We diligently rinse all the cans and bottles. Isn't that wasting water? What about razors? I recently went to my local Walgreens to purchase razor blades for my favorite razor. The blades are no longer available, but the razor lives on in a disposable model. HUH? I now have a useless handle (razor stick?) which I suppose I should throw away. The disposable model comes three to a pack. Great, now I can litter -up the dump with dull razors with plastic sticks times three! What about those nasty little CD cases? We now download our CDS to an IPOD. So what is to be done with the CD and the case it came in? Prescription drugs are another sticky issue. Why do we not return the bottles to be re-filled? Some drug stores will do that. Cold water washing to save energy? Dog vomit and urine be damned; I am saving the earth by using cold water. Not.

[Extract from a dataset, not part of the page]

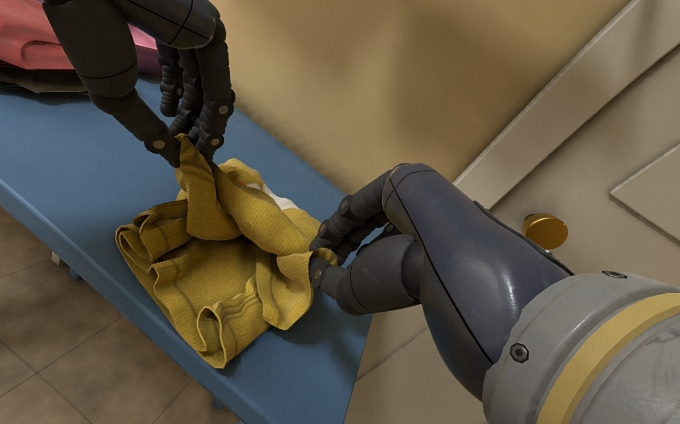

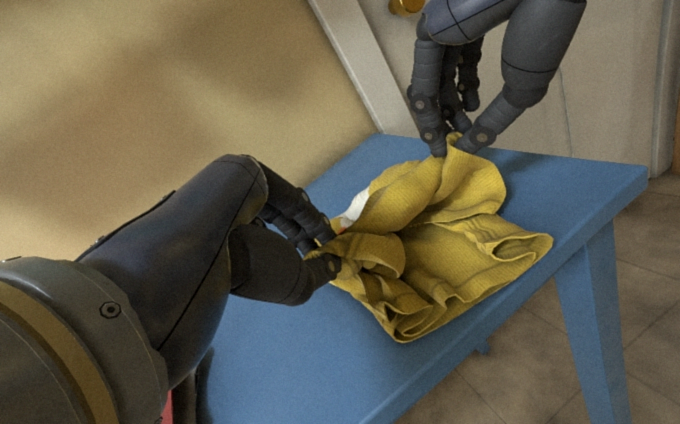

Enough is enough. I have for years reused and recycled because doing so saved money. Recycling a pot roast into vegetable soup, using a towel more than once, washing margarine tubs, cutting open tooth paste tubes to get the last bit, scraping jars until they squeaked and driving cars until they begged for mercy was a way of life around our house. Recycling was the way I was raised. My parents lived through the Great Depression and WWII, so reusing and recycling were second nature to them. The do-gooders, organic hippie -types who push the save the earth button have nothing on our parents' generation.

Please don't ask me to drive an electric car to save the air and then demand I un-plug my pc to save electricity. It does seem counter-productive to me, or maybe I am the crazy one. Wash in cold water but remember to use hand sanitizing gel to kill germs. Even my new "Energy-Star" washing machine has a sanitize cycle! What's that about?

By the way, the earth saving, savvy husband of mine discovered that the local Humane Society uses newspapers to line the kennels, so he now loads them up and drives the newspapers to them. To me, that is recycling in the best way.